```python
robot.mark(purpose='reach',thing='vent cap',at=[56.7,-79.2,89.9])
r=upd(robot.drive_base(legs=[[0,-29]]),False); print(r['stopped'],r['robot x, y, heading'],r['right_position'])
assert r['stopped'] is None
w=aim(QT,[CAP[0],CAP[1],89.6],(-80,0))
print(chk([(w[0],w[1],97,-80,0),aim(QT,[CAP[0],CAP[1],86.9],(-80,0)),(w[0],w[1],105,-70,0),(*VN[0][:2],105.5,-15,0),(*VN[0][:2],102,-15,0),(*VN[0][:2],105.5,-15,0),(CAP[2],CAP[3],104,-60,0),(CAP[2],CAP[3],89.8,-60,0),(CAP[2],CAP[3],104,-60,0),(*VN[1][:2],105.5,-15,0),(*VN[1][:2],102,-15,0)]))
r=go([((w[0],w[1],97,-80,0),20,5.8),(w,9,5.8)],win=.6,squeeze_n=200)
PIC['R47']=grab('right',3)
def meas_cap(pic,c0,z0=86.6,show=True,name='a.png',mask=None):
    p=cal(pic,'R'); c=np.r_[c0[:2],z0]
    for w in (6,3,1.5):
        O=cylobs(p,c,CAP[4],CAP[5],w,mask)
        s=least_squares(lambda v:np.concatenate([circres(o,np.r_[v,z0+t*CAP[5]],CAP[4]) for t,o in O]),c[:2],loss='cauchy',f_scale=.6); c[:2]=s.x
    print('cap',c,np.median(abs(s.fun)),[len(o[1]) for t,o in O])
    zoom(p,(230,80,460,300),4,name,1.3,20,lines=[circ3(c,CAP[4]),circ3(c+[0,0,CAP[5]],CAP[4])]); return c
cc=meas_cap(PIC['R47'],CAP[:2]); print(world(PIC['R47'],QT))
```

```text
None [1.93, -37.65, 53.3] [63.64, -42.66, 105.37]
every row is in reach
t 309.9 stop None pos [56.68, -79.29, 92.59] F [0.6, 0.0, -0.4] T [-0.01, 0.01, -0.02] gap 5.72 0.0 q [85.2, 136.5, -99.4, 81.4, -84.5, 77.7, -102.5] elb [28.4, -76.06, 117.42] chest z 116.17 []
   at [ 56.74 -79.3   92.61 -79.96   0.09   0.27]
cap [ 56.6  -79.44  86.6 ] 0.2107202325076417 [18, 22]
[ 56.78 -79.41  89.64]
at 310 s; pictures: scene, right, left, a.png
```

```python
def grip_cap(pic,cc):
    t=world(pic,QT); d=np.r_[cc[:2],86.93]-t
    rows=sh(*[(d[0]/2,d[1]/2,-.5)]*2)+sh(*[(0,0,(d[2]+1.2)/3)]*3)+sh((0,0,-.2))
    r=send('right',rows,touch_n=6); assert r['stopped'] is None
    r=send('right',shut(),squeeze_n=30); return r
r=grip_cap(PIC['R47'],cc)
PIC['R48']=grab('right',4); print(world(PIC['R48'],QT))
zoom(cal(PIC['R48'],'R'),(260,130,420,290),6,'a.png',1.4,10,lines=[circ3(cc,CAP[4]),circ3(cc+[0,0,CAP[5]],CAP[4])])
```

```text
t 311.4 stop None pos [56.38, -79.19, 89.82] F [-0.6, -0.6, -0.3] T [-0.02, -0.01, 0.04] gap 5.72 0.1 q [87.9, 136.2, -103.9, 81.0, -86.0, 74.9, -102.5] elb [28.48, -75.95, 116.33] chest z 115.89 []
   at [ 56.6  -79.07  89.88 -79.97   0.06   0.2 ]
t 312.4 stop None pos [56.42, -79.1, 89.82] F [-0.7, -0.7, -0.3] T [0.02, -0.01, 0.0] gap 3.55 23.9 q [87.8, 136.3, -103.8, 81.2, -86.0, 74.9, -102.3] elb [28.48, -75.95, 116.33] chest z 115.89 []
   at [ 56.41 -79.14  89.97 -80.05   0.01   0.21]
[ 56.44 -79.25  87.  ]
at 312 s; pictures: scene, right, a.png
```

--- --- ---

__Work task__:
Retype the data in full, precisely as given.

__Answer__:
```python
robot.mark(purpose='reach',thing='vent cap',at=[56.7,-79.2,89.9])
r=upd(robot.drive_base(legs=[[0,-29]]),False); print(r['stopped'],r['robot x, y, heading'],r['right_position'])
assert r['stopped'] is None
w=aim(QT,[CAP[0],CAP[1],89.6],(-80,0))
print(chk([(w[0],w[1],97,-80,0),aim(QT,[CAP[0],CAP[1],86.9],(-80,0)),(w[0],w[1],105,-70,0),(*VN[0][:2],105.5,-15,0),(*VN[0][:2],102,-15,0),(*VN[0][:2],105.5,-15,0),(CAP[2],CAP[3],104,-60,0),(CAP[2],CAP[3],89.8,-60,0),(CAP[2],CAP[3],104,-60,0),(*VN[1][:2],105.5,-15,0),(*VN[1][:2],102,-15,0)]))
r=go([((w[0],w[1],97,-80,0),20,5.8),(w,9,5.8)],win=.6,squeeze_n=200)
PIC['R47']=grab('right',3)
def meas_cap(pic,c0,z0=86.6,show=True,name='a.png',mask=None):
    p=cal(pic,'R'); c=np.r_[c0[:2],z0]
    for w in (6,3,1.5):
        O=cylobs(p,c,CAP[4],CAP[5],w,mask)
        s=least_squares(lambda v:np.concatenate([circres(o,np.r_[v,z0+t*CAP[5]],CAP[4]) for t,o in O]),c[:2],loss='cauchy',f_scale=.6); c[:2]=s.x
    print('cap',c,np.median(abs(s.fun)),[len(o[1]) for t,o in O])
    zoom(p,(230,80,460,300),4,name,1.3,20,lines=[circ3(c,CAP[4]),circ3(c+[0,0,CAP[5]],CAP[4])]); return c
cc=meas_cap(PIC['R47'],CAP[:2]); print(world(PIC['R47'],QT))
```

```text
None [1.93, -37.65, 53.3] [63.64, -42.66, 105.37]
every row is in reach
t 309.9 stop None pos [56.68, -79.29, 92.59] F [0.6, 0.0, -0.4] T [-0.01, 0.01, -0.02] gap 5.72 0.0 q [85.2, 136.5, -99.4, 81.4, -84.5, 77.7, -102.5] elb [28.4, -76.06, 117.42] chest z 116.17 []
   at [ 56.74 -79.3   92.61 -79.96   0.09   0.27]
cap [ 56.6  -79.44  86.6 ] 0.2107202325076417 [18, 22]
[ 56.78 -79.41  89.64]
at 310 s; pictures: scene, right, left, a.png
```

```python
def grip_cap(pic,cc):
    t=world(pic,QT); d=np.r_[cc[:2],86.93]-t
    rows=sh(*[(d[0]/2,d[1]/2,-.5)]*2)+sh(*[(0,0,(d[2]+1.2)/3)]*3)+sh((0,0,-.2))
    r=send('right',rows,touch_n=6); assert r['stopped'] is None
    r=send('right',shut(),squeeze_n=30); return r
r=grip_cap(PIC['R47'],cc)
PIC['R48']=grab('right',4); print(world(PIC['R48'],QT))
zoom(cal(PIC['R48'],'R'),(260,130,420,290),6,'a.png',1.4,10,lines=[circ3(cc,CAP[4]),circ3(cc+[0,0,CAP[5]],CAP[4])])
```

```text
t 311.4 stop None pos [56.38, -79.19, 89.82] F [-0.6, -0.6, -0.3] T [-0.02, -0.01, 0.04] gap 5.72 0.1 q [87.9, 136.2, -103.9, 81.0, -86.0, 74.9, -102.5] elb [28.48, -75.95, 116.33] chest z 115.89 []
   at [ 56.6  -79.07  89.88 -79.97   0.06   0.2 ]
t 312.4 stop None pos [56.42, -79.1, 89.82] F [-0.7, -0.7, -0.3] T [0.02, -0.01, 0.0] gap 3.55 23.9 q [87.8, 136.3, -103.8, 81.2, -86.0, 74.9, -102.3] elb [28.48, -75.95, 116.33] chest z 115.89 []
   at [ 56.41 -79.14  89.97 -80.05   0.01   0.21]
[ 56.44 -79.25  87.  ]
at 312 s; pictures: scene, right, a.png
```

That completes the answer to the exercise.